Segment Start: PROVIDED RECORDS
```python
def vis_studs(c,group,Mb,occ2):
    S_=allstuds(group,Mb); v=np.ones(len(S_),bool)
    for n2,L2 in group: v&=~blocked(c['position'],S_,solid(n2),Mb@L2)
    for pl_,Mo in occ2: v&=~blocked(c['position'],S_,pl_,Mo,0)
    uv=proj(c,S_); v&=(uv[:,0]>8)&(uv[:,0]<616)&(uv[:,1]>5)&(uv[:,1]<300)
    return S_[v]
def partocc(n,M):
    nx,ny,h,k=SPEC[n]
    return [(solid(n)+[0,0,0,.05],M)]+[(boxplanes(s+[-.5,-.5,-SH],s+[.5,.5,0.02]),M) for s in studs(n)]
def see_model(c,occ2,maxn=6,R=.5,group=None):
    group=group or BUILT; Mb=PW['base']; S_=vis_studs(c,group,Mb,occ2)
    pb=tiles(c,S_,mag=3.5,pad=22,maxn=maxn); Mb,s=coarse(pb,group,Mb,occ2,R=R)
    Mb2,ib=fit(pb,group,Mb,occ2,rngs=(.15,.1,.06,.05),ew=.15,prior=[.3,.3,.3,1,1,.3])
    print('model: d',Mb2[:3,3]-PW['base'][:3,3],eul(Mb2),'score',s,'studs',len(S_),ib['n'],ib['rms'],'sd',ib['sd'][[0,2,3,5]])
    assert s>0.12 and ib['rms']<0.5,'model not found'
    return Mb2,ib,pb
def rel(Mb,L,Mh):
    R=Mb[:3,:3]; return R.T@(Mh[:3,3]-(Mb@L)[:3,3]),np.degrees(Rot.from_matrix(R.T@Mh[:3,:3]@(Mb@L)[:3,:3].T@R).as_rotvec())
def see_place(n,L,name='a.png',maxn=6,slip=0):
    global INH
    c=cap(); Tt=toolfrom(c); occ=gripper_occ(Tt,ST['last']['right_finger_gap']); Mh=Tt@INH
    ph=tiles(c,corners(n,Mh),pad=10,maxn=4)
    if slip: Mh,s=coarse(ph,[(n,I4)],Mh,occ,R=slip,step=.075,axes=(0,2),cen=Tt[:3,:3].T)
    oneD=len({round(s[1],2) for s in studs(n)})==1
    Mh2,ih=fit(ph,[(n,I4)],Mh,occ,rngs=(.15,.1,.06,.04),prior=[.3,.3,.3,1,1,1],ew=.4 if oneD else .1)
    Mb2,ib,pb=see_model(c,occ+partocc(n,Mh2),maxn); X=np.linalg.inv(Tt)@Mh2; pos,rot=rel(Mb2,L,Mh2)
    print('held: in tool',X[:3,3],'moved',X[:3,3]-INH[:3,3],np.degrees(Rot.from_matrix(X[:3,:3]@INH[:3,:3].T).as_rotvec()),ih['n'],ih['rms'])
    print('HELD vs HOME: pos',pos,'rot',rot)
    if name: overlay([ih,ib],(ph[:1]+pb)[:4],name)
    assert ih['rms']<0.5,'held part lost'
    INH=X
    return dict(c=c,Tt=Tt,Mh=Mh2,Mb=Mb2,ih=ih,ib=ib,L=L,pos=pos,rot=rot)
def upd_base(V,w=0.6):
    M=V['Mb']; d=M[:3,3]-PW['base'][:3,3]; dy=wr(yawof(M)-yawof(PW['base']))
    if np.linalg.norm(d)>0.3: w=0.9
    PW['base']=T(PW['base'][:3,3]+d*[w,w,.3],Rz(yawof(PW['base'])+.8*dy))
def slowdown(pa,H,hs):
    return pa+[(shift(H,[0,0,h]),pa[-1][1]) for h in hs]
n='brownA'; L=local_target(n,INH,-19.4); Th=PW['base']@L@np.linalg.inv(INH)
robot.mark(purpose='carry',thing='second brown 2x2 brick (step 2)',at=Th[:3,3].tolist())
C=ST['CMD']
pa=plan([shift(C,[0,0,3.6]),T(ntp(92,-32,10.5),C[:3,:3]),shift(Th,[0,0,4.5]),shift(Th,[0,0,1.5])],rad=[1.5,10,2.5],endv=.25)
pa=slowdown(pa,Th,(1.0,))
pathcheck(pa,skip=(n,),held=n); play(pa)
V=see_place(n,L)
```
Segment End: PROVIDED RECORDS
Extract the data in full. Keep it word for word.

```python
def vis_studs(c,group,Mb,occ2):
    S_=allstuds(group,Mb); v=np.ones(len(S_),bool)
    for n2,L2 in group: v&=~blocked(c['position'],S_,solid(n2),Mb@L2)
    for pl_,Mo in occ2: v&=~blocked(c['position'],S_,pl_,Mo,0)
    uv=proj(c,S_); v&=(uv[:,0]>8)&(uv[:,0]<616)&(uv[:,1]>5)&(uv[:,1]<300)
    return S_[v]
def partocc(n,M):
    nx,ny,h,k=SPEC[n]
    return [(solid(n)+[0,0,0,.05],M)]+[(boxplanes(s+[-.5,-.5,-SH],s+[.5,.5,0.02]),M) for s in studs(n)]
def see_model(c,occ2,maxn=6,R=.5,group=None):
    group=group or BUILT; Mb=PW['base']; S_=vis_studs(c,group,Mb,occ2)
    pb=tiles(c,S_,mag=3.5,pad=22,maxn=maxn); Mb,s=coarse(pb,group,Mb,occ2,R=R)
    Mb2,ib=fit(pb,group,Mb,occ2,rngs=(.15,.1,.06,.05),ew=.15,prior=[.3,.3,.3,1,1,.3])
    print('model: d',Mb2[:3,3]-PW['base'][:3,3],eul(Mb2),'score',s,'studs',len(S_),ib['n'],ib['rms'],'sd',ib['sd'][[0,2,3,5]])
    assert s>0.12 and ib['rms']<0.5,'model not found'
    return Mb2,ib,pb
def rel(Mb,L,Mh):
    R=Mb[:3,:3]; return R.T@(Mh[:3,3]-(Mb@L)[:3,3]),np.degrees(Rot.from_matrix(R.T@Mh[:3,:3]@(Mb@L)[:3,:3].T@R).as_rotvec())
def see_place(n,L,name='a.png',maxn=6,slip=0):
    global INH
    c=cap(); Tt=toolfrom(c); occ=gripper_occ(Tt,ST['last']['right_finger_gap']); Mh=Tt@INH
    ph=tiles(c,corners(n,Mh),pad=10,maxn=4)
    if slip: Mh,s=coarse(ph,[(n,I4)],Mh,occ,R=slip,step=.075,axes=(0,2),cen=Tt[:3,:3].T)
    oneD=len({round(s[1],2) for s in studs(n)})==1
    Mh2,ih=fit(ph,[(n,I4)],Mh,occ,rngs=(.15,.1,.06,.04),prior=[.3,.3,.3,1,1,1],ew=.4 if oneD else .1)
    Mb2,ib,pb=see_model(c,occ+partocc(n,Mh2),maxn); X=np.linalg.inv(Tt)@Mh2; pos,rot=rel(Mb2,L,Mh2)
    print('held: in tool',X[:3,3],'moved',X[:3,3]-INH[:3,3],np.degrees(Rot.from_matrix(X[:3,:3]@INH[:3,:3].T).as_rotvec()),ih['n'],ih['rms'])
    print('HELD vs HOME: pos',pos,'rot',rot)
    if name: overlay([ih,ib],(ph[:1]+pb)[:4],name)
    assert ih['rms']<0.5,'held part lost'
    INH=X
    return dict(c=c,Tt=Tt,Mh=Mh2,Mb=Mb2,ih=ih,ib=ib,L=L,pos=pos,rot=rot)
def upd_base(V,w=0.6):
    M=V['Mb']; d=M[:3,3]-PW['base'][:3,3]; dy=wr(yawof(M)-yawof(PW['base']))
    if np.linalg.norm(d)>0.3: w=0.9
    PW['base']=T(PW['base'][:3,3]+d*[w,w,.3],Rz(yawof(PW['base'])+.8*dy))
def slowdown(pa,H,hs):
    return pa+[(shift(H,[0,0,h]),pa[-1][1]) for h in hs]
n='brownA'; L=local_target(n,INH,-19.4); Th=PW['base']@L@np.linalg.inv(INH)
robot.mark(purpose='carry',thing='second brown 2x2 brick (step 2)',at=Th[:3,3].tolist())
C=ST['CMD']
pa=plan([shift(C,[0,0,3.6]),T(ntp(92,-32,10.5),C[:3,:3]),shift(Th,[0,0,4.5]),shift(Th,[0,0,1.5])],rad=[1.5,10,2.5],endv=.25)
pa=slowdown(pa,Th,(1.0,))
pathcheck(pa,skip=(n,),held=n); play(pa)
V=see_place(n,L)
```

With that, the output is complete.